- Born: Jennifer Dixon c. 1960 (age 65–66) White Plains, New York, United States
- Genres: Punk rock, psychobilly, rock
- Instrument(s): Bass guitar, guitar
- Website: www.furdixon.com

= Fur Dixon =

American singer-songwriter

Fur Dixon is an American singer, songwriter, bassist, guitarist and rock 'n' roll musician. She co-founded the Hollywood Hillbillys with guitarist and then-husband Gary Dickson in the mid-1980s and was the first bass player in any lineup of The Cramps to appear live in concert with the band.
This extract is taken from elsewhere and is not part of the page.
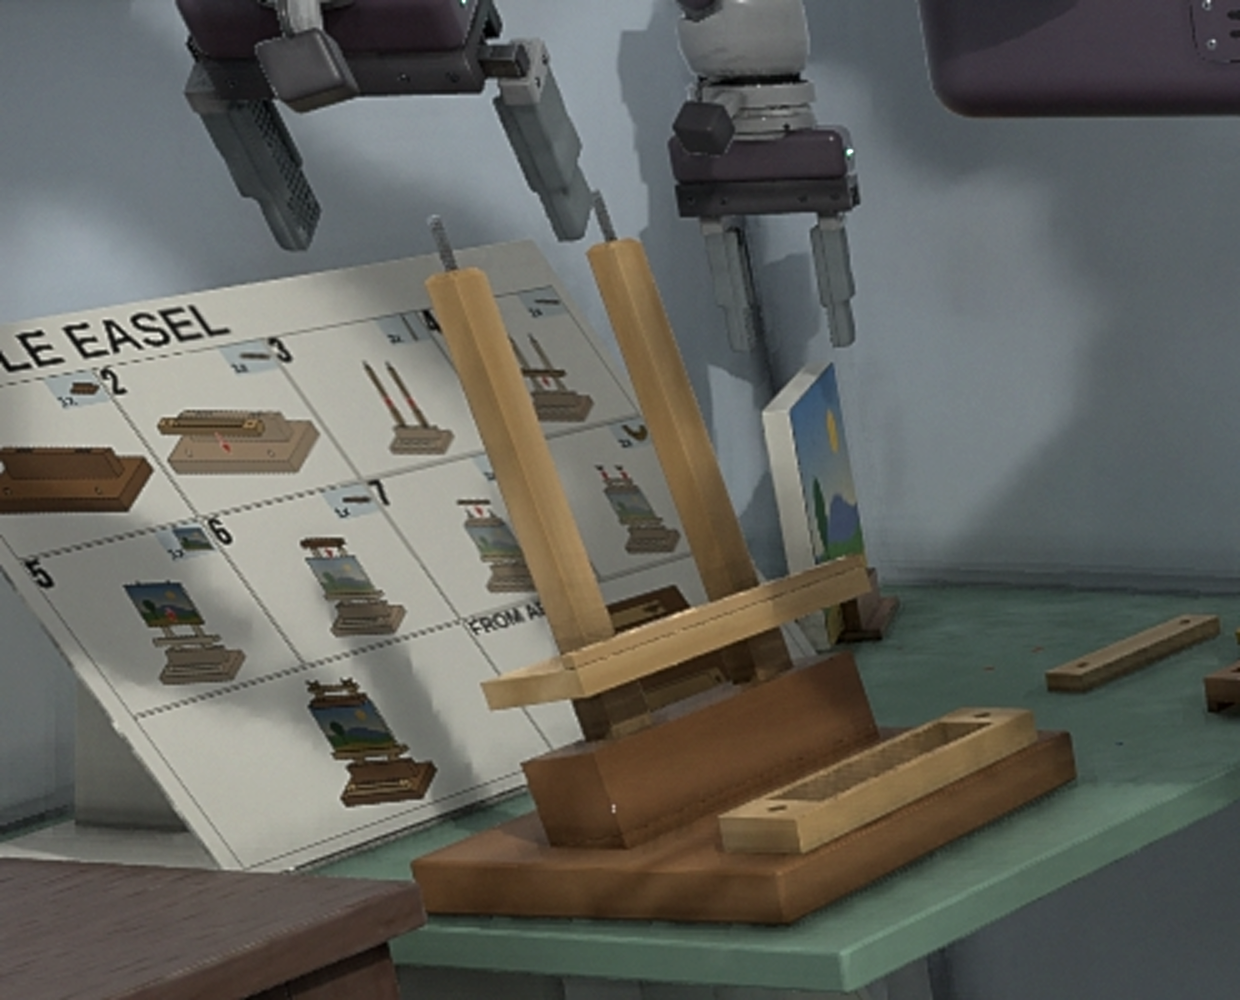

She joined the band for their 1986 UK "A Date With Elvis Tour." She appears on The Cramps studio album A Date With Elvis, credited as a member of The McMartin Preschool Choir, singing backing vocals on the track "People Ain't No Good."

==Background==
Prior to the Hollywood Hillbillys, who were known for having live roosters and chickens onstage during their concerts, she was in The Whirlybirds.

After leaving The Cramps, she fronted the bands Blow Up and The Dixons and went on to release 3 full-length studio albums with folk/American singer guitarist Steve Werner. The duo also released a live album. She put together a new band called WTFUKUSHIMA! in 2016 and is releasing a new album in 2018.